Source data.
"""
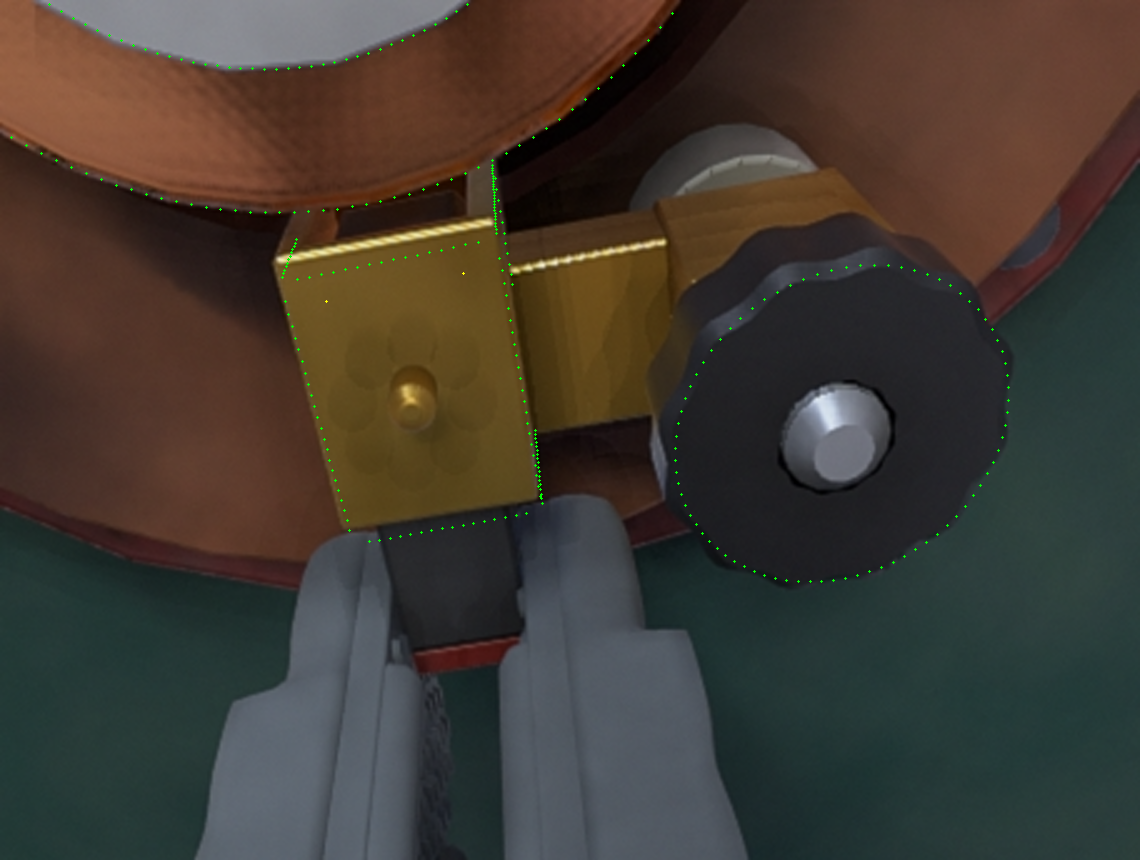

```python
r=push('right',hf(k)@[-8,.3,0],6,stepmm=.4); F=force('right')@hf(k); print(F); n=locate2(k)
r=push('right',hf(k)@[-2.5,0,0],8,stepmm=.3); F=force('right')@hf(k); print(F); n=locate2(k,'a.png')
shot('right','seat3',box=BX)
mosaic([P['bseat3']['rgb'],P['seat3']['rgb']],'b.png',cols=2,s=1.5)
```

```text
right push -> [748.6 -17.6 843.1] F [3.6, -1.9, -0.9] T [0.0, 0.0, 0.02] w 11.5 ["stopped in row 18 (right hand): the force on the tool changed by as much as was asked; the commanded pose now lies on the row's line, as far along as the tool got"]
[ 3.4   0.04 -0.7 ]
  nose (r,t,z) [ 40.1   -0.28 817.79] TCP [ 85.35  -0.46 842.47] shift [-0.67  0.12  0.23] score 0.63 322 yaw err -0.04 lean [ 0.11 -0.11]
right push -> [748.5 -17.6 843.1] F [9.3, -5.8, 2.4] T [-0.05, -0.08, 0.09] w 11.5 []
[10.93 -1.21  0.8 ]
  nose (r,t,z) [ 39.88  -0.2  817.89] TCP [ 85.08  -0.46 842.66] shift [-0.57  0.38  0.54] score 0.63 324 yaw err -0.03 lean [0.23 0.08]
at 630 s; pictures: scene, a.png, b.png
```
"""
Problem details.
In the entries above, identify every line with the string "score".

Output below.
  nose (r,t,z) [ 40.1   -0.28 817.79] TCP [ 85.35  -0.46 842.47] shift [-0.67  0.12  0.23] score 0.63 322 yaw err -0.04 lean [ 0.11 -0.11]
  nose (r,t,z) [ 39.88  -0.2  817.89] TCP [ 85.08  -0.46 842.66] shift [-0.57  0.38  0.54] score 0.63 324 yaw err -0.03 lean [0.23 0.08]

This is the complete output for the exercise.